Yzak's mind has never held room for anything beyond pride.

Even knowing this, at times Dearka still finds it difficult to wrap his head around the concept.

It's not that he doesn't comprehend pride itself--- something even the average Coordinator, if there ever was an average Coordinator, seems to have in liberal doses--- but one cannot live on pride alone. Or hatred. Sure they make life more interesting but the implication there is that there has to be life to begin with, so one would think that keeping that life intact above all else would be, well, priority number one.

Once or twice he brings it up in conversation. Very casually. Yzak just shoots him one of the looks that from any other person speak figurative volumes but in his case merely means it's time to shut up, and you don't survive long around the notorious son of Jule without learning how to pick up at least that cue.

Still, at those times when he's watching him fixate on the scoreboards, and the new cut or two those perfect nails of his are digging into his palms, he's tempted to ask whether maybe it would be wiser for him to set his aspirations a little closer within his reach. The temptation is fleeting because Dearka knows by now that what matters to Yzak isn't the number of people below him, but above, and screw wisdom and everything else that won't line up with what he wants--- if they won't obey him he'll bend them all by sheer force of will, or so he believes.

And so only when the others have left and the two of them remain alone in the hall does Yzak grit his teeth and stalk angrily away to yet more training and practice for that extra edge that will finally, for certain, take Zala down next time.

***

They hear stories all the time, of course. The usual pieces of legend and fact about soldiers who did this heroic deed and that brave act and how their names will be or have already been honored in military history and lore, the line between being rather blurry at times but either way puffing up aspirations of others to glory, and Dearka notes more often than not those heroes tend to be either very dead or out of active service indefinitely. He likes pointing that out. The more naive faces tend to blanch quickly. Yzak just smirks.

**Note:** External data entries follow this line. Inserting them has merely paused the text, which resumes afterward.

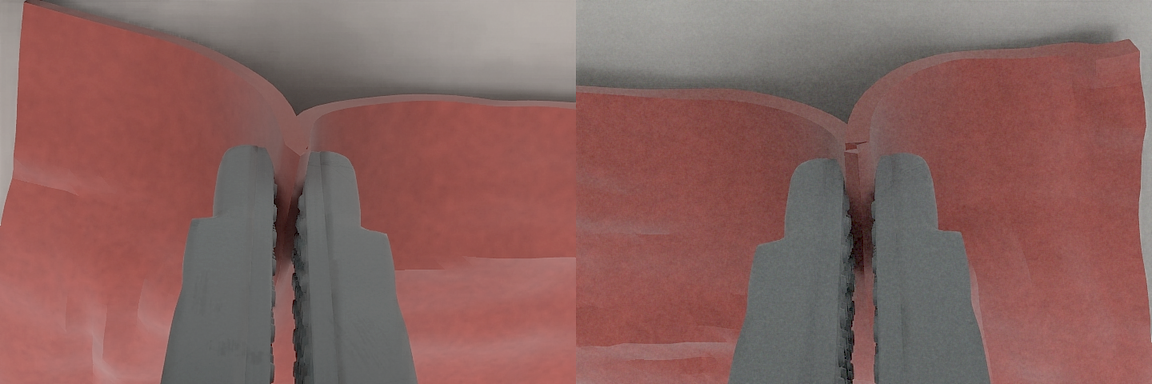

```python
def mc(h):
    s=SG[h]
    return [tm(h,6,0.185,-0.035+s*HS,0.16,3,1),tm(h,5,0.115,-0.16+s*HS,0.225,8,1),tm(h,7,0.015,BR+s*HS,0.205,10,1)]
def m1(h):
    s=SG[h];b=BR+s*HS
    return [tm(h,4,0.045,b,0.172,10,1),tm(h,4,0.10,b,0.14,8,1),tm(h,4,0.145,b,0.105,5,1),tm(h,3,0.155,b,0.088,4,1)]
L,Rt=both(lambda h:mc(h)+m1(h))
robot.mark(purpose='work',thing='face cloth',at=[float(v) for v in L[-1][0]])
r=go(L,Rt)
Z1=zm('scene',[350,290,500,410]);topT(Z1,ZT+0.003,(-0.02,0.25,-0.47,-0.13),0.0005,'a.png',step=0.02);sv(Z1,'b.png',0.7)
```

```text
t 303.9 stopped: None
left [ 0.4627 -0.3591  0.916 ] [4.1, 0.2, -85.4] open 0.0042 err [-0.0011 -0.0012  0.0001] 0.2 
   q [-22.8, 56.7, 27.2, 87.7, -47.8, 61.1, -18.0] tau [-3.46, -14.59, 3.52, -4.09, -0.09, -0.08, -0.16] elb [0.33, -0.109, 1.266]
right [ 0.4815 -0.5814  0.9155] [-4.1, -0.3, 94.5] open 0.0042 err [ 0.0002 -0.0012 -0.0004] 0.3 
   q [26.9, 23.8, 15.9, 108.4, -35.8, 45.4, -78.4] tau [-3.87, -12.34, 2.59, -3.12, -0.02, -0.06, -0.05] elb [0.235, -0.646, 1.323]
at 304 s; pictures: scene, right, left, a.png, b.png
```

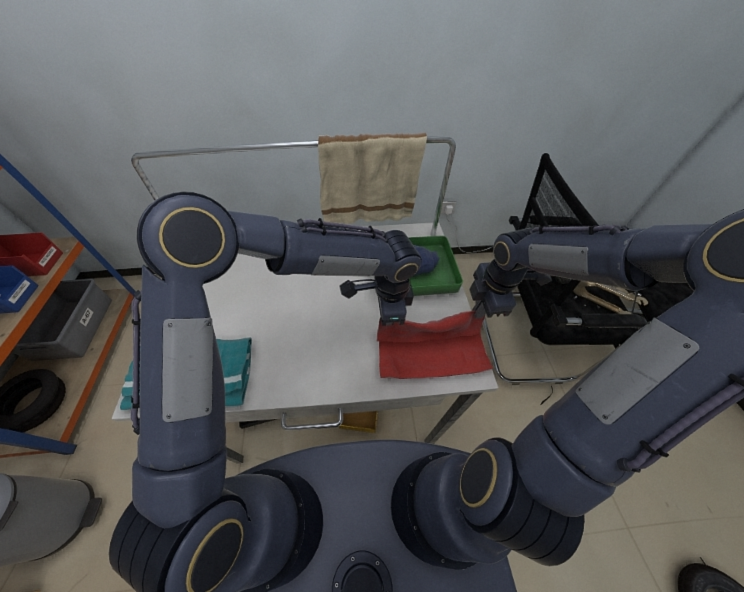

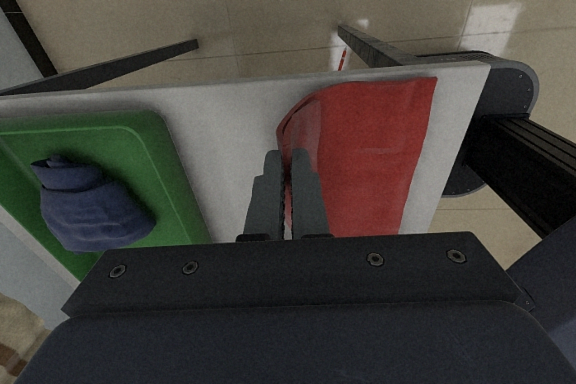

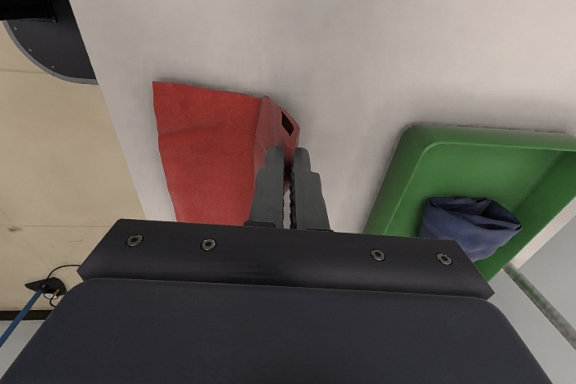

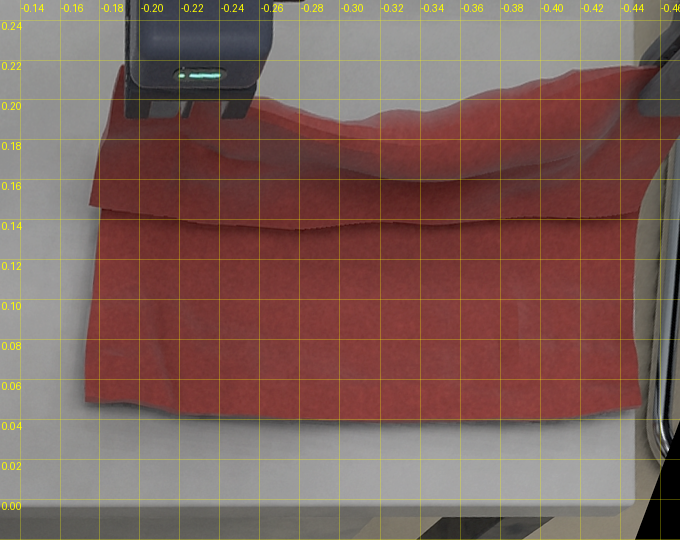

It's like a private joke that they both understand but only he seems to laugh at and the derision he holds is clear as the spoken word.

Their mistakes won't be mine.

Yeah, maybe you'll just make new ones.

Naturally, the second half goes unheard.

***

As for him, he's always preferred those ledges he can reach. Those you can keep a firm grip on for a leap to safety on solid ground, a place neither too high in the heavens nor low in the depths but with a great enough view of both to satisfy him.

Then he looks beyond, higher, where Yzak is already grinding nails through rock and hauling himself up to ram another fist into the mountain, creating a trail of his own-- all his own— in each strata more brittle than the last but still holding him up indefinitely. Flesh crushes stone and mud and quartz and in exchange flesh is broken, torn and discarded, for even the strongest will can only bend the laws of nature, not destroy them, and one cannot obtain something for nothing but he refuses to surrender anything but that which belongs to him and him alone; for therein lies the sweetest victory and the only kind that will satisfy the fire burning within him on a fuel distilled from his own blood.

And so Dearka follows since the path is already open and thinks about how it isn't a matter of if so much as when the man will be consumed by his own fire at last; if the gods have a sense of humor it will probably be the moment he reaches their gates.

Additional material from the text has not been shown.